2. An engine start control method according to claim 1, characterized in that the engine start control method detects the battery voltage at the time of engine stop in a state before engine rotation to save the battery voltage, detects the battery voltage at the time of commencement of engine start when a crank pulse signal after engine rotation is equal to or lower than a predetermined number of pulses to save the battery voltage, and controls to drive the engine based upon a difference of the saved battery voltage data when the crank pulse signal has reached the predetermined pulse or more.
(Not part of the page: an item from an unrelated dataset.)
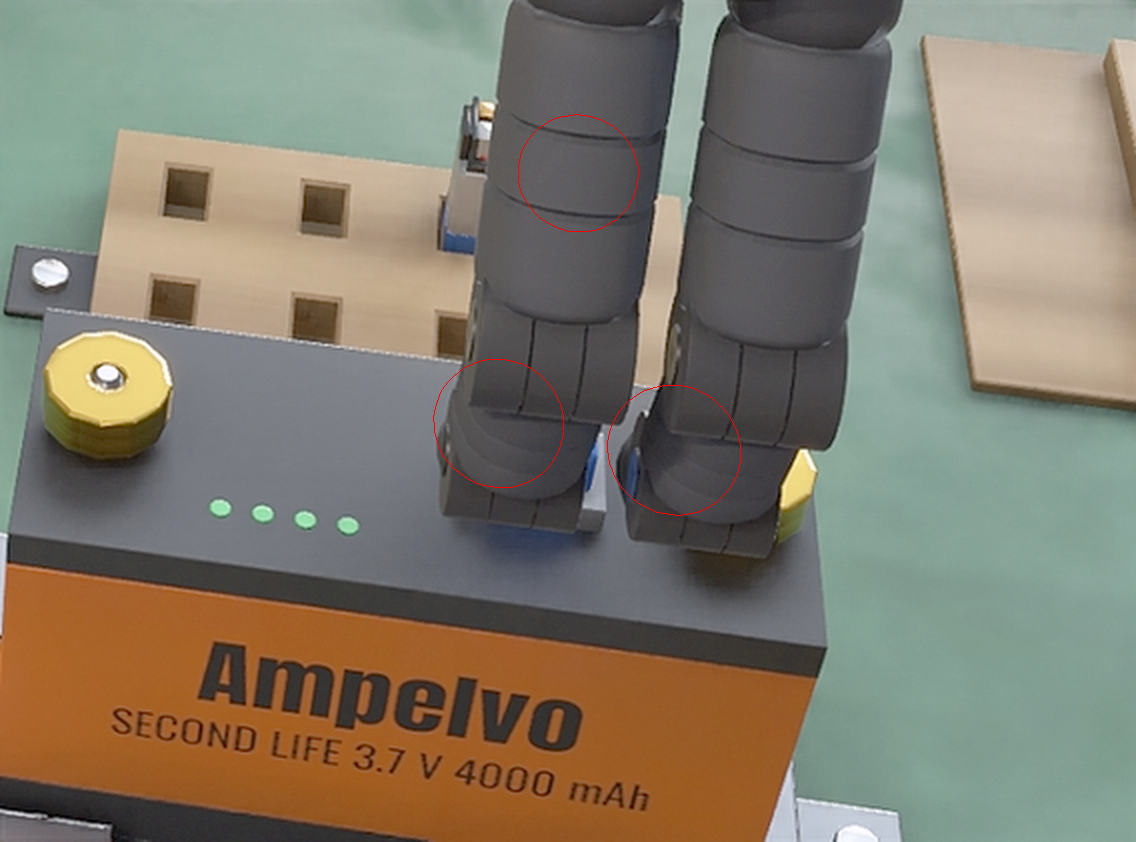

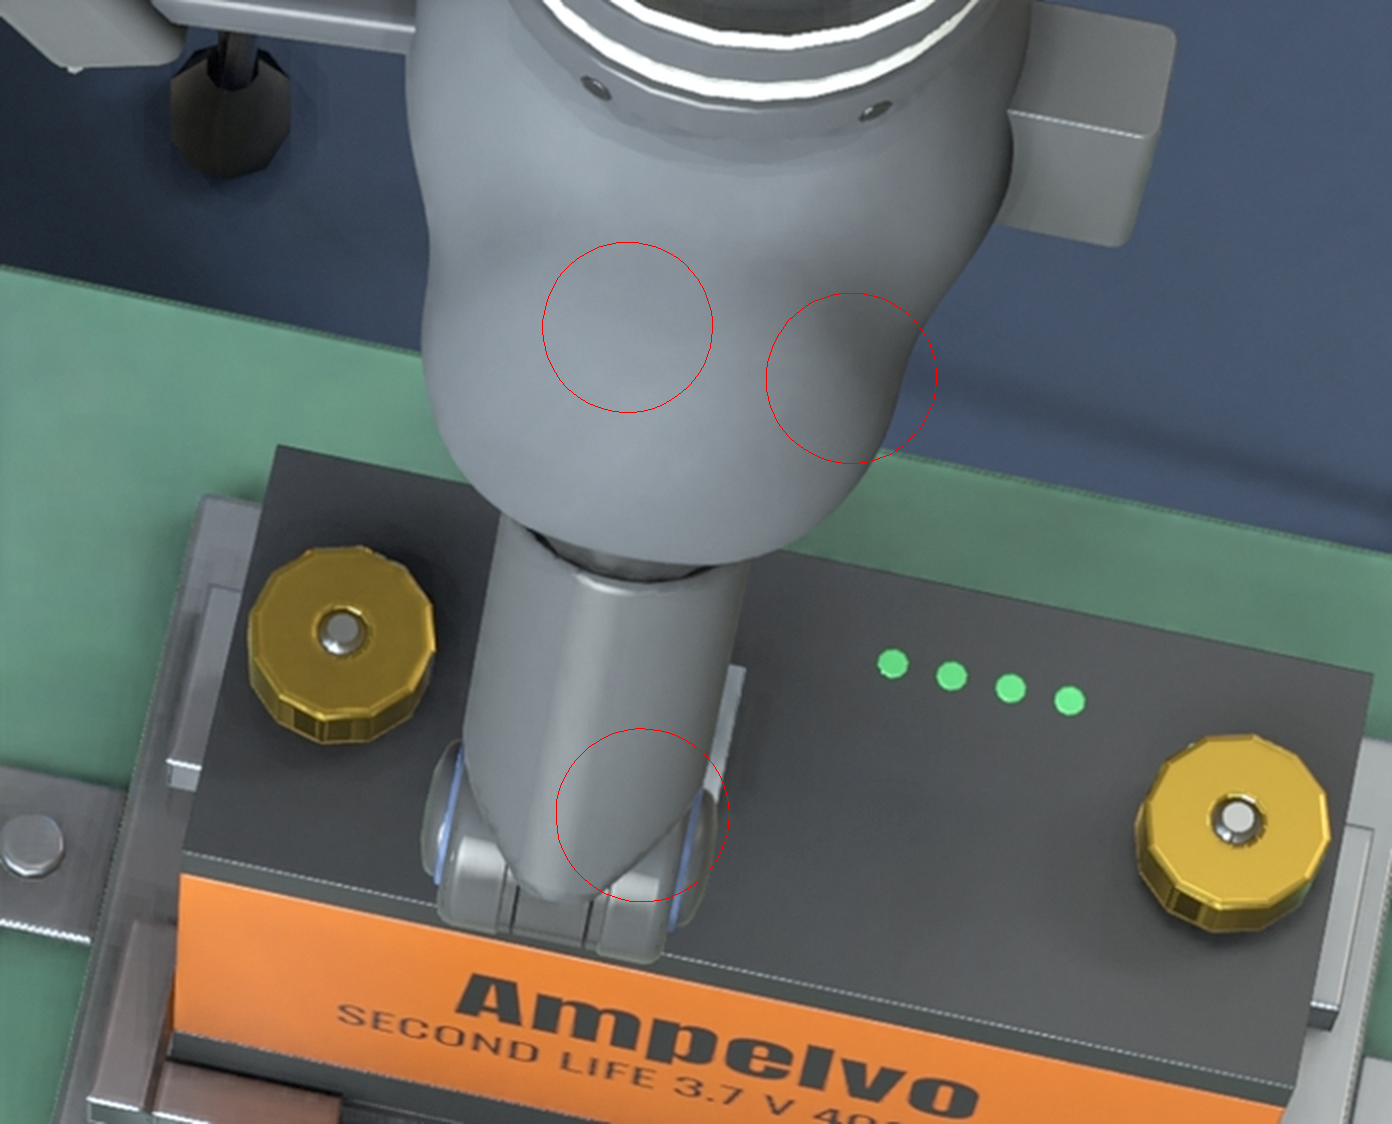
3. An engine start control apparatus for a fuel injection engine, characterized by comprising: a battery; a cell motor which is driven by an electric power from the battery; an injector for fuel injection; a fuel pump which supplies fuel to the injector; an ECU which controls to drive the engine at the time of commencement of engine start; a main switch intervened between the ECU and the battery; and a cell switch which drives the cell motor, a crank pulse signal being inputted to the ECU in accordance with engine rotation, and the ECU calculating an engine speed based upon this crank pulse after the crank pulse signal has exceeded a predetermined number of crank pulses after start of the engine rotation, the fuel pump being driven after the main switch is turned ON and before the engine rotation, and the ECU having a cell starting program at the time of starting the engine with the cell motor and a human power start program at the time of starting the engine with a human power, wherein the ECU judges whether the engine is to be started by the cell motor or a human power based upon the battery voltage to selectively use the cell starting program and the human power start program.